Secrets, from the inside, are slippery and fragile. They are precious, hidden in the cupboard, made into an occasion, dangerous when shattered. She didn’t need to explain very much to me—I could be careful, and it was obvious, what this was. What it could never possibly be. I’d be gone, graduated in a year anyway. We got into her car and rolled into the driveway, quietly stepped over the threshold of her renovated pre-war home.
If she had children, she could fuck the babysitter, and the neighbors wouldn’t blink twice. I could leave my car on the street and her husband would be happy to see me. We could turn the whole house into our glass closet, leaving through the front door without ever coming out.

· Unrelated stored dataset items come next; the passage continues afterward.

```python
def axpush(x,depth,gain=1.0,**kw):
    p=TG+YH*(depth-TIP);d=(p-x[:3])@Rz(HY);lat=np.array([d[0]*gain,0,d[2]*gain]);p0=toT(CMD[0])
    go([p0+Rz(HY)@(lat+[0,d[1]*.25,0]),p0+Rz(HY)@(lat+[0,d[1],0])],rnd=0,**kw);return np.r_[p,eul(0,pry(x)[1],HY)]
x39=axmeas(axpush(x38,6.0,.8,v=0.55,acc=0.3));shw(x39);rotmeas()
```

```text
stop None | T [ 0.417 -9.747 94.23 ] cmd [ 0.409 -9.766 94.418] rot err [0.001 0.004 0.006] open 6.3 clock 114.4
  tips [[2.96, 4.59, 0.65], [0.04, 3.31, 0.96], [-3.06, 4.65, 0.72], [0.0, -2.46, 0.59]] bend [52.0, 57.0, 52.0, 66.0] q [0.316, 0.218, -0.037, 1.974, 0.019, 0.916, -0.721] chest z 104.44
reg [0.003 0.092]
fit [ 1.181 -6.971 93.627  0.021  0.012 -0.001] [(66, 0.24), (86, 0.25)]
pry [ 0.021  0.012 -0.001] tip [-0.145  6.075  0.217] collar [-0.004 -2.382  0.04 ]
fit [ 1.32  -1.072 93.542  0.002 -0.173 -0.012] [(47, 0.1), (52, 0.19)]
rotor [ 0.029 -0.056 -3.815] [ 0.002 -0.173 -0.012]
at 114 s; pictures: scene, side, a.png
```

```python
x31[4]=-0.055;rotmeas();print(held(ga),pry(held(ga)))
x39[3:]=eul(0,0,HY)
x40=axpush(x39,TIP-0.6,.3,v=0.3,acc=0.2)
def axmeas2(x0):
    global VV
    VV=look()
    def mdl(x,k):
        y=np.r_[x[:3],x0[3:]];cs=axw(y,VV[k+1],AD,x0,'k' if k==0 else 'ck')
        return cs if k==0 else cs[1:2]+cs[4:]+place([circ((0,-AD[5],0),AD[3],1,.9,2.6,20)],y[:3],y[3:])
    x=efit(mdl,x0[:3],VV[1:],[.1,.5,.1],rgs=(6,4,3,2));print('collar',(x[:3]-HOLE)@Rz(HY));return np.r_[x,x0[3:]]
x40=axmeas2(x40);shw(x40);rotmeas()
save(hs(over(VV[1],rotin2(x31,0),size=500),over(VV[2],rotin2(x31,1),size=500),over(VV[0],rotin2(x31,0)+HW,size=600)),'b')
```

Nobody has ever asked me to show ID or prove my right to be in the neighborhood, but to the great dismay of my ancestors, I’m prepared to say that I’m a housekeeper. If anyone were to confront me, it would be the pixie haired lady three doors down, the one with the border collie and an old, tattered Support for Ukraine sign in her front lawn. She would be walking her dog, and I’d be coming up the path with a backpack on my shoulder.
Good afternoon, I’d say.
Excuse me? she’d say.
I work here, I’d say, pointing to the red door, pinching a keyring in the air for evidence.
I’m calling the police, she’d say, stepping between me and the door. Then she’d pull out her phone and there would be sirens in the air, and she’d be so worked up she’d step in the dog shit that she forgot to scoop.
#
We are watching wealthy, beautiful, but otherwise unimportant women insult each other at brunch on the flatscreen tv.
You don’t want to date someone your age? she asks.
We’re not dating, I say. She shifts in her seat, our legs less close, our shoulders a few more inches apart than before. The women on the show start to raise their voices.
I know that. I’m just wondering. You don’t want to be coupled up? She tucks her feet under her, away from me. One of the ladies at brunch has begun to shake the table.
I was never going to find someone here, I say. I try to bring our bodies back together, but she stops me with her look, turns to me with new, opaque eyes.
That’s not true, she says. You’re a sweet girl, you know. Lovely, really. Just lovely.
In the morning, she gets up before me to run her daily 5k. I go down to the kitchen to make waffles and bacon. Breakfast is ready when she gets back.
I like how she smells after her run. It’s a wet, green, salty scent. She sits at the highchairs around the kitchen island, pours orange juice into two beveled tumblers. I sit down next to her, hand her a fork and napkin.
Thanks darling, she says. For making all this. She rubs my thigh. Then her phone starts ringing, and as she’s bringing the call to her ear, her hand knocks down her glass.
Shit, she says. Sorry.
And I have disappeared.
She is home alone, just having breakfast alone. She can’t really talk, her hand just slipped, and she’s fine but there’s glass and juice all over the floor.
It’s as if I’ve never come behind her in this kitchen and slid a hand down the front of her shorts. As if we’ve never crawled to this same floor, shattered, panting, fingers wet. As if she’s never called me baby, moaning, grinding into my thigh.
No, she says. She hasn’t hurt herself; she’ll be fine, she’ll call back soon.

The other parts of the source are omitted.